CAP-AND-TRADE = CAP-AND-TAX
June 6, 2008
In the era of global warming, there are both good and bad ways of attempting to control greenhouse gas emissions. One of the bad ways is cap-and-trade, which unfortunately is favored by environmental groups and their political allies, says columnist Robert Samuelson.
The Senate is debating a cap-and-trade proposal, which would decrease carbon-based fuel emissions from coal, oil, and natural gas by making them illegal:
- These fuels currently provide about 85 percent of U.S. energy needs and generate most greenhouse gases.
- Companies could emit greenhouse gases only if they had annual "allowances" -- quotas -- issued by the government, which would gradually decline; that's the "cap."
- Companies (utilities, oil refineries) that needed extra allowances could buy them from companies willing to sell; that's the "trade."
There are numerous problems with this proposed legislation, says Samuelson:
- Suppressing emissions will also suppress today's energy sources, and since the economy needs energy, this will suppress the economy.

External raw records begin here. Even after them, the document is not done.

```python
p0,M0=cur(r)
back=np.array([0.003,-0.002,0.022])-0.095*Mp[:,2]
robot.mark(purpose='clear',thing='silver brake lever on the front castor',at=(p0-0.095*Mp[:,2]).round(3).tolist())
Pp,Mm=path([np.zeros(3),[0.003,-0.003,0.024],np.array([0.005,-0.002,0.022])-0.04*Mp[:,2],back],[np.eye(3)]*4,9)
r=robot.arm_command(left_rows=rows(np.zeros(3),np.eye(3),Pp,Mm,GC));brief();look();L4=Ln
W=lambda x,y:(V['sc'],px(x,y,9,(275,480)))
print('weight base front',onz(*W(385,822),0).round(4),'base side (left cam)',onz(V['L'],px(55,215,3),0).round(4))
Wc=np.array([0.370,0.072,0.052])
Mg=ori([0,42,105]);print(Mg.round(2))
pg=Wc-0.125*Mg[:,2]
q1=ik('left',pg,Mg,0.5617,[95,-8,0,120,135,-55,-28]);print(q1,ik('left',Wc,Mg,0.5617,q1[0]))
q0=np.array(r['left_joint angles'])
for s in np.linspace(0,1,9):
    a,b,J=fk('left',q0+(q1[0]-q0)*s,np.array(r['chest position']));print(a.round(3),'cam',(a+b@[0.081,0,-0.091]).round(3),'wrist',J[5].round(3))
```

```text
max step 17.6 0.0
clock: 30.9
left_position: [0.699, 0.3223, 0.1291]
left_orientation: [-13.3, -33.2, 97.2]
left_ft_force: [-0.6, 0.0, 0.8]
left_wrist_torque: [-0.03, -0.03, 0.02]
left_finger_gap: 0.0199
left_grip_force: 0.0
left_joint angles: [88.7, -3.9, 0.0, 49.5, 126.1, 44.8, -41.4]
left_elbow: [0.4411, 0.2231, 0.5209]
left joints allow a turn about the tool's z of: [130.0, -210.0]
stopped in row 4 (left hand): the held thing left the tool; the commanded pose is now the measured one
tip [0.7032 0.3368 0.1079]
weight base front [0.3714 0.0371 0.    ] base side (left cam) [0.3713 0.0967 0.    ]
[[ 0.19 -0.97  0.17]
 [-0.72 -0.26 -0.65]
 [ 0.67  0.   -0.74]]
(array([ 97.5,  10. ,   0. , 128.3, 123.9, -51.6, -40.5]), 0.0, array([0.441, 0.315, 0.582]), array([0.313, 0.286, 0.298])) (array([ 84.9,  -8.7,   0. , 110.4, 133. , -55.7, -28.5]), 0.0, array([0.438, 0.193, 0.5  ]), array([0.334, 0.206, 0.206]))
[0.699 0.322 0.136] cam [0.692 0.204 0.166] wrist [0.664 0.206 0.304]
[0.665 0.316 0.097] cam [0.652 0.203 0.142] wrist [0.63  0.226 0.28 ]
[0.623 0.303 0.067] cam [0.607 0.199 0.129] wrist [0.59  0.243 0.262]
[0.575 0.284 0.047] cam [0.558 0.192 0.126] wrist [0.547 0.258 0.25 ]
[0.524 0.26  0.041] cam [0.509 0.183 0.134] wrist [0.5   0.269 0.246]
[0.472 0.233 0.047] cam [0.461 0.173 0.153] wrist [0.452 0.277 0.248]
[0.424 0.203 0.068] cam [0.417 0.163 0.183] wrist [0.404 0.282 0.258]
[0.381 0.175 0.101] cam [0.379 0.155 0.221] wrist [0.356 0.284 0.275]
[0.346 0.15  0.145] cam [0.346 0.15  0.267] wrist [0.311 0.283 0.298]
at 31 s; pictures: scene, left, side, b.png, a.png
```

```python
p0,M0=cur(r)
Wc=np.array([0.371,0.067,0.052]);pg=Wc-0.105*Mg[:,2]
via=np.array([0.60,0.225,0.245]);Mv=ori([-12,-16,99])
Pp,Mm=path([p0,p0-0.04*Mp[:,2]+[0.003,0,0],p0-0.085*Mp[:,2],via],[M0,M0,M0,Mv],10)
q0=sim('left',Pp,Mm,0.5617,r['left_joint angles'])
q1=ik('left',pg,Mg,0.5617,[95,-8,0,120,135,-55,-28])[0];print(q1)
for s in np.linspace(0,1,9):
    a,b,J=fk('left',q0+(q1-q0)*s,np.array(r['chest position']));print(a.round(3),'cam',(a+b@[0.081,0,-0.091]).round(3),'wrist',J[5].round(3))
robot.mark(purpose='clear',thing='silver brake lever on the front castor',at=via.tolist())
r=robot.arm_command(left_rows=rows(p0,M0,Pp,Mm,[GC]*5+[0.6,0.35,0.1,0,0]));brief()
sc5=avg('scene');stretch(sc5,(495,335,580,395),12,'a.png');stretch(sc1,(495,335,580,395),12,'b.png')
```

- From 2006 to 2030, the Energy Administration Information projects the U.S. population will grow by 22 percent (to 366 million); this increase in population will correspond with an increase in the demand for energy.
- Higher fuel prices will lead to higher energy costs that will not be offset by decreased energy consumption is; in fact, the Congressional Budget Office has estimated that a 15 percent cut of emissions would raise average household energy costs by almost $1,300.
- If coal-fired power plants are cancelled, wind or nuclear energy cannot automatically substitute; therefore, if the supply of electricity doesn't keep pace with demand, brownouts or blackouts will result.
- As "allowances" became scarcer, their price would rise and the extra cost would be passed along to American businesses.